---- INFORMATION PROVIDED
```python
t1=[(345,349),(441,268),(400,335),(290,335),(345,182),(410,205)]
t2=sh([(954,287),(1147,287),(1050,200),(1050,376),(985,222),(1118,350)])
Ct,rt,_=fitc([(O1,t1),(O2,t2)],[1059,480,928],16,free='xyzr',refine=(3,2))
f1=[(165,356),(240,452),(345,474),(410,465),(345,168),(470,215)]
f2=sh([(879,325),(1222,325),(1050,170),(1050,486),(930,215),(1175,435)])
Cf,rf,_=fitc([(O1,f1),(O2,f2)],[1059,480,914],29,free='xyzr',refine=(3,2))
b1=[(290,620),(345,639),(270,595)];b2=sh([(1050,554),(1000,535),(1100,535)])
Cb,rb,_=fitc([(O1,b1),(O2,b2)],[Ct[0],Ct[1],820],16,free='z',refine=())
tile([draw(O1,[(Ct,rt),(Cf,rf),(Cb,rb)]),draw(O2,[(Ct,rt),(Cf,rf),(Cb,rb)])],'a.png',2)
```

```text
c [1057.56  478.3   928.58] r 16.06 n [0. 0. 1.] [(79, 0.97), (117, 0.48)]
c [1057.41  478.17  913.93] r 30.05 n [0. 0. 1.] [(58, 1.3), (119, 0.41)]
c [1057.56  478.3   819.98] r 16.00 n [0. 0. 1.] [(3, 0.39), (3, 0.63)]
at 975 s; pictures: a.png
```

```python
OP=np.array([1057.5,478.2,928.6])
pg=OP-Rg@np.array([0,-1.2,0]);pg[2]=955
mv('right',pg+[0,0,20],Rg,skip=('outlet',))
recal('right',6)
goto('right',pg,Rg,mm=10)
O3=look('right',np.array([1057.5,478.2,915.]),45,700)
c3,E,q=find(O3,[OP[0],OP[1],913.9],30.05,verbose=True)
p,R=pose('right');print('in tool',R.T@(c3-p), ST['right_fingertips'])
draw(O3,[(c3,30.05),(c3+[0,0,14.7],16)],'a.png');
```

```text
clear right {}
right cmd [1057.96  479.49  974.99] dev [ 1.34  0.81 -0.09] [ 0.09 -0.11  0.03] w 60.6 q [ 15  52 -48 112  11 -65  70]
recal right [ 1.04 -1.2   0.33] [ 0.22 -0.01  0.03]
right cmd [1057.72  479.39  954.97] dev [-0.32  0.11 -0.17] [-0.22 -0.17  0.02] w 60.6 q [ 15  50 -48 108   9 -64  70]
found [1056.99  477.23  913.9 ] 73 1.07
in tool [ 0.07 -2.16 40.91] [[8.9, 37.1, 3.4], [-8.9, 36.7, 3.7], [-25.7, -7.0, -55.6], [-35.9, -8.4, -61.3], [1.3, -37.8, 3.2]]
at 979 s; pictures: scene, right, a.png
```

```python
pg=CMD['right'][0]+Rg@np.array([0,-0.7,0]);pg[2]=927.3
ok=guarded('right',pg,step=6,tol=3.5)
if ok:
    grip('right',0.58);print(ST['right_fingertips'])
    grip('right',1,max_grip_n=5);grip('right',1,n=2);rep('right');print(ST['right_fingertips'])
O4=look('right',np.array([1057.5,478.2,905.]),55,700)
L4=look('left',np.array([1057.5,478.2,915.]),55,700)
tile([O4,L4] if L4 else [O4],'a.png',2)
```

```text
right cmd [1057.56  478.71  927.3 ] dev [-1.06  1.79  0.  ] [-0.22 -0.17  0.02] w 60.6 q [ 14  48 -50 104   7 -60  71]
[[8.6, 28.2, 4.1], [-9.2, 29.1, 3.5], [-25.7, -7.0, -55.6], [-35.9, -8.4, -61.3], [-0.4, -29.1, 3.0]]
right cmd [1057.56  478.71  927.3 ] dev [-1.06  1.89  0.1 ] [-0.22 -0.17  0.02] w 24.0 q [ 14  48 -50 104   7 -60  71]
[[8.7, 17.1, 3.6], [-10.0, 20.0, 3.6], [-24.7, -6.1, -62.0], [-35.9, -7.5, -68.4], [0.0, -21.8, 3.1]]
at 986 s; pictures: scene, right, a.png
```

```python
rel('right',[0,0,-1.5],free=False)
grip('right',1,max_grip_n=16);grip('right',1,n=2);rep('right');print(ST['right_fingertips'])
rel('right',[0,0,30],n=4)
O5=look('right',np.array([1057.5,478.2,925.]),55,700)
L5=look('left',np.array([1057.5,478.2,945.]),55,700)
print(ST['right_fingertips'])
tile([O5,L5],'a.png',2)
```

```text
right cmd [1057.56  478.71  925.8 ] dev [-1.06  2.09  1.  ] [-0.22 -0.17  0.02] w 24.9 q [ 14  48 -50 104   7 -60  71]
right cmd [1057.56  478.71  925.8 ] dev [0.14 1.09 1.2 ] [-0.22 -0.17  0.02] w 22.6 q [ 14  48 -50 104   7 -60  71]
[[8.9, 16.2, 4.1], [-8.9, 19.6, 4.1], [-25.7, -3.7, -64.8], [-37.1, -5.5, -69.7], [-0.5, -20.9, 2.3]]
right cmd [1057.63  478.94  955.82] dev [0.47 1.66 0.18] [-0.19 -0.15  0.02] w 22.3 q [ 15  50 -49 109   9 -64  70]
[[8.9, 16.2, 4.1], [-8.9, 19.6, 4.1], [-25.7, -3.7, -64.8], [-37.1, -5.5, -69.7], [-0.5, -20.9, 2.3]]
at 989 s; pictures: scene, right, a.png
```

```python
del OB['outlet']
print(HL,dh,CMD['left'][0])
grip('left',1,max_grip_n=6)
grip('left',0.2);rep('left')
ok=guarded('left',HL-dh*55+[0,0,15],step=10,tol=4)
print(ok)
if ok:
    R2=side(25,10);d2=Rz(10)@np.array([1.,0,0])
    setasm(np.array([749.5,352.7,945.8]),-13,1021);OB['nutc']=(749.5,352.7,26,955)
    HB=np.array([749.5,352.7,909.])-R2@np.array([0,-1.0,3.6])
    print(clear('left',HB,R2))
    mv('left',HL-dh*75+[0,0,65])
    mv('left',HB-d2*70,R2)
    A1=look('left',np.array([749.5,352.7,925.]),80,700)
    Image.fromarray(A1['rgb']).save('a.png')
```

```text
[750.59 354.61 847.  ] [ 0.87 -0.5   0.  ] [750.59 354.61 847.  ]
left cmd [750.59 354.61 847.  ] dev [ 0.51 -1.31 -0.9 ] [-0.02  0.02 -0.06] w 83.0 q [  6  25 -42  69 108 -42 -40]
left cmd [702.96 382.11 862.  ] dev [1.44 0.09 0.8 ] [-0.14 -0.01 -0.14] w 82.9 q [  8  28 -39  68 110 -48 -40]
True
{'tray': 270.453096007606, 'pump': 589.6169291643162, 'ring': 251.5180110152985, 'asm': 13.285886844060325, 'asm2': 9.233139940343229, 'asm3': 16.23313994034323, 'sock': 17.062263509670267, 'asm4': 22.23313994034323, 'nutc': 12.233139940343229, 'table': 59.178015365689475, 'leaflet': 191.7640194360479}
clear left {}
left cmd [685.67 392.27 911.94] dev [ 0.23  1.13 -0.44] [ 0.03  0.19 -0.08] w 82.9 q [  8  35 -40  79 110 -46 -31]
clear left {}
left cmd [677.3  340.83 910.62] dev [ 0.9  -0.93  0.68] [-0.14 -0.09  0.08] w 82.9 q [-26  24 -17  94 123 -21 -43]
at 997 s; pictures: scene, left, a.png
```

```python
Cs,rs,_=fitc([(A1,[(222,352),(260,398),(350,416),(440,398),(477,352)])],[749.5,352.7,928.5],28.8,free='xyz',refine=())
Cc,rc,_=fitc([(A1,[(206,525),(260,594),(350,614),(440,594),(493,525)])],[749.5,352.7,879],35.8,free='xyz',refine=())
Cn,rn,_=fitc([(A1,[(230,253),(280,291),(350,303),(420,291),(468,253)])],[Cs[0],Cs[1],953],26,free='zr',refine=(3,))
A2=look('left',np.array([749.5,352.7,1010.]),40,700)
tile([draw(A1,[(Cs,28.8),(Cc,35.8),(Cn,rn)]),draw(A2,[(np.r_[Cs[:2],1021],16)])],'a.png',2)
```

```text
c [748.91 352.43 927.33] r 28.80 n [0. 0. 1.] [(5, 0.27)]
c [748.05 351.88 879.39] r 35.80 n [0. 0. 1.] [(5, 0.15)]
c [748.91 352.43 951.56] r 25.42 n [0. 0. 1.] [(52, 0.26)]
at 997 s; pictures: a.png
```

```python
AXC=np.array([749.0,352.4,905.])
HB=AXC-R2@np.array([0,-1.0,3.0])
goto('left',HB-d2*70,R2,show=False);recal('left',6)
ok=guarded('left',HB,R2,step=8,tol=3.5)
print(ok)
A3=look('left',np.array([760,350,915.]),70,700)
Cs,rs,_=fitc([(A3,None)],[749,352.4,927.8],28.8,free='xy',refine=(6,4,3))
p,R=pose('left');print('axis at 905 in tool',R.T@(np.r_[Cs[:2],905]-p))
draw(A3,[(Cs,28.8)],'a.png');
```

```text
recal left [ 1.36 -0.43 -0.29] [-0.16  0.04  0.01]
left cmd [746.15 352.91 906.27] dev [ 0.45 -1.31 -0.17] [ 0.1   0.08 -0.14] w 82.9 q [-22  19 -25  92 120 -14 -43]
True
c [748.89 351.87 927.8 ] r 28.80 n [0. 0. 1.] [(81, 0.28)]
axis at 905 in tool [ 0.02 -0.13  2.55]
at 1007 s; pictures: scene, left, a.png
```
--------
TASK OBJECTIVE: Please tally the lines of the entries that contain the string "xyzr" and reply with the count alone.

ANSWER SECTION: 2